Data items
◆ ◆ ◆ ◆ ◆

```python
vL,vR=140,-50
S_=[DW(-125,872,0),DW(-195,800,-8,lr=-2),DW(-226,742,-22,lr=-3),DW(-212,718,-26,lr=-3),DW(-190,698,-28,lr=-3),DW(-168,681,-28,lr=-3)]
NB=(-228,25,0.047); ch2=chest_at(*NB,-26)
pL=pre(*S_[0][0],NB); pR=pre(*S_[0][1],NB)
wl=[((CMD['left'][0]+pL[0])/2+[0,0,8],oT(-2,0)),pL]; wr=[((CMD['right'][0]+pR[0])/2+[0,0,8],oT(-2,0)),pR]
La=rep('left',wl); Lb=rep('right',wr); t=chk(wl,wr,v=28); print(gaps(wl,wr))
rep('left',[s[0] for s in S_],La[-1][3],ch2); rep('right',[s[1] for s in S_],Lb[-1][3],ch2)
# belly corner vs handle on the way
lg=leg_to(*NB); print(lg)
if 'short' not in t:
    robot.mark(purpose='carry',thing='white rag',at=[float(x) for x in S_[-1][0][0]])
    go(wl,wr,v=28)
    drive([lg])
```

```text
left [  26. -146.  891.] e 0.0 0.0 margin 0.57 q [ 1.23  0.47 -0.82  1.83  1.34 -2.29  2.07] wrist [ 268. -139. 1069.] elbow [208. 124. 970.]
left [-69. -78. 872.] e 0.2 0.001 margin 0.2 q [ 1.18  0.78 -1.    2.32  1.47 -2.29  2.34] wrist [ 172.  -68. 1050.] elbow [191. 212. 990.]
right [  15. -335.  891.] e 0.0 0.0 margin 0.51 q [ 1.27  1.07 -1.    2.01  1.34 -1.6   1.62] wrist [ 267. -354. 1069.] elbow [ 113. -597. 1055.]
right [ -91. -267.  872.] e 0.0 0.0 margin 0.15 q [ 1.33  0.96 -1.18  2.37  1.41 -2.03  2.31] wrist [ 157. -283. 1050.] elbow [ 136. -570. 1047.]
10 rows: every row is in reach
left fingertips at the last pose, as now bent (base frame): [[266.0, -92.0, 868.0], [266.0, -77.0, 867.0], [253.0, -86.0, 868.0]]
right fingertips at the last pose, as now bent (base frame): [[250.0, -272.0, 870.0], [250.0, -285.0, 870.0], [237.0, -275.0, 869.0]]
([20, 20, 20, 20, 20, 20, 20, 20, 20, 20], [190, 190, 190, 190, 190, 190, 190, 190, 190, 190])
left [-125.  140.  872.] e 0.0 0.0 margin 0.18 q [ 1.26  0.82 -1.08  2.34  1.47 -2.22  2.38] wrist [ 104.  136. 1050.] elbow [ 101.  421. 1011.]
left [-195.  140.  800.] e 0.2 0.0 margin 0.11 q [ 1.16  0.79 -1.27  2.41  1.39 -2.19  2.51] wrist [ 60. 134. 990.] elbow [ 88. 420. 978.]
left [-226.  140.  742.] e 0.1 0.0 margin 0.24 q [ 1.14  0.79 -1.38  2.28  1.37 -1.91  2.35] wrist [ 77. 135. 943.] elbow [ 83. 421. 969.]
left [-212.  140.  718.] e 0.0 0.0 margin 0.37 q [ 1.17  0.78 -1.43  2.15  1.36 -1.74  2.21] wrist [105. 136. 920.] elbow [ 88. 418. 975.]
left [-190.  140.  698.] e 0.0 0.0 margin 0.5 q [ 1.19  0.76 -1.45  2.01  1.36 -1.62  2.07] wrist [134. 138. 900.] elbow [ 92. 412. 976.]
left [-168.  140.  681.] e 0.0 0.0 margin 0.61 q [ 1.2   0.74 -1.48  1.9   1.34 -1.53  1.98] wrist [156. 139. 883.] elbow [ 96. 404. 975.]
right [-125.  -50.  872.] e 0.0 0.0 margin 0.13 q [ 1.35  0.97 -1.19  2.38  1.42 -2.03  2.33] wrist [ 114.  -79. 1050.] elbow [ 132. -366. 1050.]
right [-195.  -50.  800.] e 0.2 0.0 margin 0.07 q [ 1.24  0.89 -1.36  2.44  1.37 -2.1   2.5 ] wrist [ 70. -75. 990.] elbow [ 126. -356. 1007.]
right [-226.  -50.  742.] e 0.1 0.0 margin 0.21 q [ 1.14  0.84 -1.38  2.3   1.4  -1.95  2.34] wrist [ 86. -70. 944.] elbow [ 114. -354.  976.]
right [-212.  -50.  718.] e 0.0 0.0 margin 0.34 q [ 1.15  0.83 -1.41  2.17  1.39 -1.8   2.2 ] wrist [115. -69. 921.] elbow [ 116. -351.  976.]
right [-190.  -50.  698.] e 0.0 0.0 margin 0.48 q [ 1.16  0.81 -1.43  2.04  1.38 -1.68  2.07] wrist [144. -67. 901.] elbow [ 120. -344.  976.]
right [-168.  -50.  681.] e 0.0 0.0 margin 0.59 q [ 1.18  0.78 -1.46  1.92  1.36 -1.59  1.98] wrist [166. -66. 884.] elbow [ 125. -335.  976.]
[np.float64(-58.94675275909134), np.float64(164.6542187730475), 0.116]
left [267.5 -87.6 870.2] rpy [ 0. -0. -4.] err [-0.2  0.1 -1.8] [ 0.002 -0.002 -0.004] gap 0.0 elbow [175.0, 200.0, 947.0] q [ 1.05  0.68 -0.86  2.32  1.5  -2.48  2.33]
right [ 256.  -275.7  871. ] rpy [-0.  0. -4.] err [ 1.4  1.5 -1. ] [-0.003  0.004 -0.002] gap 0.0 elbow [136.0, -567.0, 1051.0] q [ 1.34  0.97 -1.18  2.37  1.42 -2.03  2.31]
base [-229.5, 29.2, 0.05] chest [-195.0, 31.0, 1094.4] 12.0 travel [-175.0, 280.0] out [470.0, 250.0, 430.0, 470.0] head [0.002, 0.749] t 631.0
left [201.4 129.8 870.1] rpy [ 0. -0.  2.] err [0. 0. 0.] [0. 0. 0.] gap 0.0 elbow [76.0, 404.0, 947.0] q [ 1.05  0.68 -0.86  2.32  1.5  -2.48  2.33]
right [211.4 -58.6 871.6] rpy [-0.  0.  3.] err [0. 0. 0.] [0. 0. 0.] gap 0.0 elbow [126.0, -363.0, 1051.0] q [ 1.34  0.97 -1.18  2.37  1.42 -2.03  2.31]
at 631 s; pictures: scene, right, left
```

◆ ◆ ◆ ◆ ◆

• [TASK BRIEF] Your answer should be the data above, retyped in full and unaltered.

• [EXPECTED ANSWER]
```python
vL,vR=140,-50
S_=[DW(-125,872,0),DW(-195,800,-8,lr=-2),DW(-226,742,-22,lr=-3),DW(-212,718,-26,lr=-3),DW(-190,698,-28,lr=-3),DW(-168,681,-28,lr=-3)]
NB=(-228,25,0.047); ch2=chest_at(*NB,-26)
pL=pre(*S_[0][0],NB); pR=pre(*S_[0][1],NB)
wl=[((CMD['left'][0]+pL[0])/2+[0,0,8],oT(-2,0)),pL]; wr=[((CMD['right'][0]+pR[0])/2+[0,0,8],oT(-2,0)),pR]
La=rep('left',wl); Lb=rep('right',wr); t=chk(wl,wr,v=28); print(gaps(wl,wr))
rep('left',[s[0] for s in S_],La[-1][3],ch2); rep('right',[s[1] for s in S_],Lb[-1][3],ch2)
# belly corner vs handle on the way
lg=leg_to(*NB); print(lg)
if 'short' not in t:
    robot.mark(purpose='carry',thing='white rag',at=[float(x) for x in S_[-1][0][0]])
    go(wl,wr,v=28)
    drive([lg])
```

```text
left [  26. -146.  891.] e 0.0 0.0 margin 0.57 q [ 1.23  0.47 -0.82  1.83  1.34 -2.29  2.07] wrist [ 268. -139. 1069.] elbow [208. 124. 970.]
left [-69. -78. 872.] e 0.2 0.001 margin 0.2 q [ 1.18  0.78 -1.    2.32  1.47 -2.29  2.34] wrist [ 172.  -68. 1050.] elbow [191. 212. 990.]
right [  15. -335.  891.] e 0.0 0.0 margin 0.51 q [ 1.27  1.07 -1.    2.01  1.34 -1.6   1.62] wrist [ 267. -354. 1069.] elbow [ 113. -597. 1055.]
right [ -91. -267.  872.] e 0.0 0.0 margin 0.15 q [ 1.33  0.96 -1.18  2.37  1.41 -2.03  2.31] wrist [ 157. -283. 1050.] elbow [ 136. -570. 1047.]
10 rows: every row is in reach
left fingertips at the last pose, as now bent (base frame): [[266.0, -92.0, 868.0], [266.0, -77.0, 867.0], [253.0, -86.0, 868.0]]
right fingertips at the last pose, as now bent (base frame): [[250.0, -272.0, 870.0], [250.0, -285.0, 870.0], [237.0, -275.0, 869.0]]
([20, 20, 20, 20, 20, 20, 20, 20, 20, 20], [190, 190, 190, 190, 190, 190, 190, 190, 190, 190])
left [-125.  140.  872.] e 0.0 0.0 margin 0.18 q [ 1.26  0.82 -1.08  2.34  1.47 -2.22  2.38] wrist [ 104.  136. 1050.] elbow [ 101.  421. 1011.]
left [-195.  140.  800.] e 0.2 0.0 margin 0.11 q [ 1.16  0.79 -1.27  2.41  1.39 -2.19  2.51] wrist [ 60. 134. 990.] elbow [ 88. 420. 978.]
left [-226.  140.  742.] e 0.1 0.0 margin 0.24 q [ 1.14  0.79 -1.38  2.28  1.37 -1.91  2.35] wrist [ 77. 135. 943.] elbow [ 83. 421. 969.]
left [-212.  140.  718.] e 0.0 0.0 margin 0.37 q [ 1.17  0.78 -1.43  2.15  1.36 -1.74  2.21] wrist [105. 136. 920.] elbow [ 88. 418. 975.]
left [-190.  140.  698.] e 0.0 0.0 margin 0.5 q [ 1.19  0.76 -1.45  2.01  1.36 -1.62  2.07] wrist [134. 138. 900.] elbow [ 92. 412. 976.]
left [-168.  140.  681.] e 0.0 0.0 margin 0.61 q [ 1.2   0.74 -1.48  1.9   1.34 -1.53  1.98] wrist [156. 139. 883.] elbow [ 96. 404. 975.]
right [-125.  -50.  872.] e 0.0 0.0 margin 0.13 q [ 1.35  0.97 -1.19  2.38  1.42 -2.03  2.33] wrist [ 114.  -79. 1050.] elbow [ 132. -366. 1050.]
right [-195.  -50.  800.] e 0.2 0.0 margin 0.07 q [ 1.24  0.89 -1.36  2.44  1.37 -2.1   2.5 ] wrist [ 70. -75. 990.] elbow [ 126. -356. 1007.]
right [-226.  -50.  742.] e 0.1 0.0 margin 0.21 q [ 1.14  0.84 -1.38  2.3   1.4  -1.95  2.34] wrist [ 86. -70. 944.] elbow [ 114. -354.  976.]
right [-212.  -50.  718.] e 0.0 0.0 margin 0.34 q [ 1.15  0.83 -1.41  2.17  1.39 -1.8   2.2 ] wrist [115. -69. 921.] elbow [ 116. -351.  976.]
right [-190.  -50.  698.] e 0.0 0.0 margin 0.48 q [ 1.16  0.81 -1.43  2.04  1.38 -1.68  2.07] wrist [144. -67. 901.] elbow [ 120. -344.  976.]
right [-168.  -50.  681.] e 0.0 0.0 margin 0.59 q [ 1.18  0.78 -1.46  1.92  1.36 -1.59  1.98] wrist [166. -66. 884.] elbow [ 125. -335.  976.]
[np.float64(-58.94675275909134), np.float64(164.6542187730475), 0.116]
left [267.5 -87.6 870.2] rpy [ 0. -0. -4.] err [-0.2  0.1 -1.8] [ 0.002 -0.002 -0.004] gap 0.0 elbow [175.0, 200.0, 947.0] q [ 1.05  0.68 -0.86  2.32  1.5  -2.48  2.33]
right [ 256.  -275.7  871. ] rpy [-0.  0. -4.] err [ 1.4  1.5 -1. ] [-0.003  0.004 -0.002] gap 0.0 elbow [136.0, -567.0, 1051.0] q [ 1.34  0.97 -1.18  2.37  1.42 -2.03  2.31]
base [-229.5, 29.2, 0.05] chest [-195.0, 31.0, 1094.4] 12.0 travel [-175.0, 280.0] out [470.0, 250.0, 430.0, 470.0] head [0.002, 0.749] t 631.0
left [201.4 129.8 870.1] rpy [ 0. -0.  2.] err [0. 0. 0.] [0. 0. 0.] gap 0.0 elbow [76.0, 404.0, 947.0] q [ 1.05  0.68 -0.86  2.32  1.5  -2.48  2.33]
right [211.4 -58.6 871.6] rpy [-0.  0.  3.] err [0. 0. 0.] [0. 0. 0.] gap 0.0 elbow [126.0, -363.0, 1051.0] q [ 1.34  0.97 -1.18  2.37  1.42 -2.03  2.31]
at 631 s; pictures: scene, right, left
```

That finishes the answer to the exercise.